Interested in the details of the feature I did more research in regards to how King described his input on the technology. He provided a demonstration in which he pulled up a few stories on Facebook including photos, yet set the screen to black. King’s screen reader was in charge of every move he made on Facebook’s page while it read posts out load, identified links and exposed a various amount of buttons. Afterwards, King turned the screen back on to a photo of a pepperoni pizza with olives with the caption labeled, “Sunday night splurge.” King’s VoiceOver feature then read, “pizza, food.” In the final moments of his demonstration King states, “Sometimes it’s just really amazing what one word can do.”

Facebook is not the only one’s to begin using machine learning to caption photos. The level of sophistication artificial intelligence has reached is immense. Google Photos and Flickr have similar technology updates yet are still known to be prone to errors. For example, Google was forced to apologize after photos tagged two black people as “gorillas.” This error was especially dreadful for Google’s case. In regards to Facebook’s ability to identify race, it will only suggest a tag for a photo if it is very highly confident in what it is looking at. When the server is not confident it will not give the description. It seems as though no description is better than a bad or offending one.

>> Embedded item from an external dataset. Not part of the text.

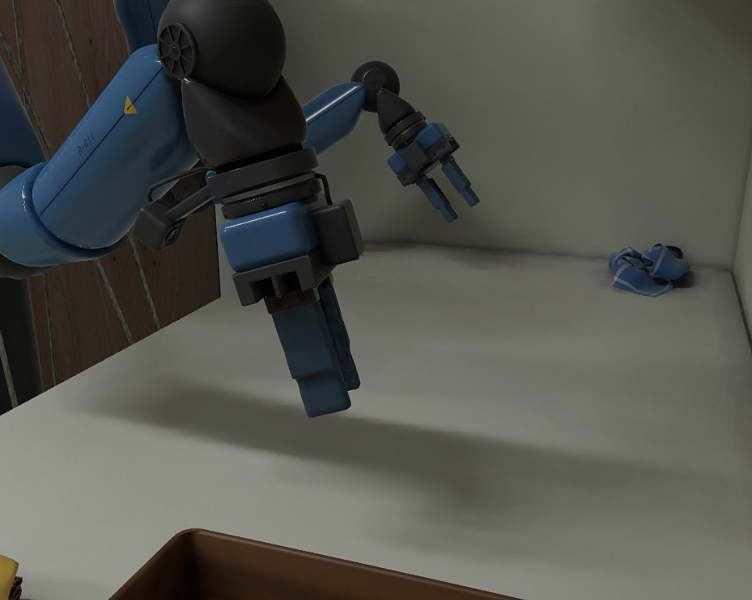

Many companies may describe their newest update to be “just the beginning,” yet have much knowledge into the future of the update, this Facebook’s particular technology this is not the case. Automatic alternative text only works with one platform, Facebook, and only in English. There are still millions of objects that it can not recognize with 80 percent of it’s recommended confidence. Facebook’s team is leaning towards creating new tools in regards to recognizing objects in videos, and something it calls “visual Q&A,” which will allow users to ask questions about photos and receive an answer from the automatic alternative text. For example, one may ask who is in the photo and it could answer the names of the friends who appear in it.

With this innovative update Facebook has professionally introduced a captivating demonstration of technology is given. Automatic alternative text represents a large growth in opportunity to people with disabilities who in the past have been unable to use Facebook with the same pace as others for clear reasons. In regards to this King states powerfully, “Inclusion is really powerful and exclusion is really painful. The impact of doing something like this is really telling people who are blind, your ability to participate in the social conversation that is going on around the world is really important to us. It’s saying as a person, you matter, and we care about you. We want to include everybody — and we’ll do what it takes to include everybody.”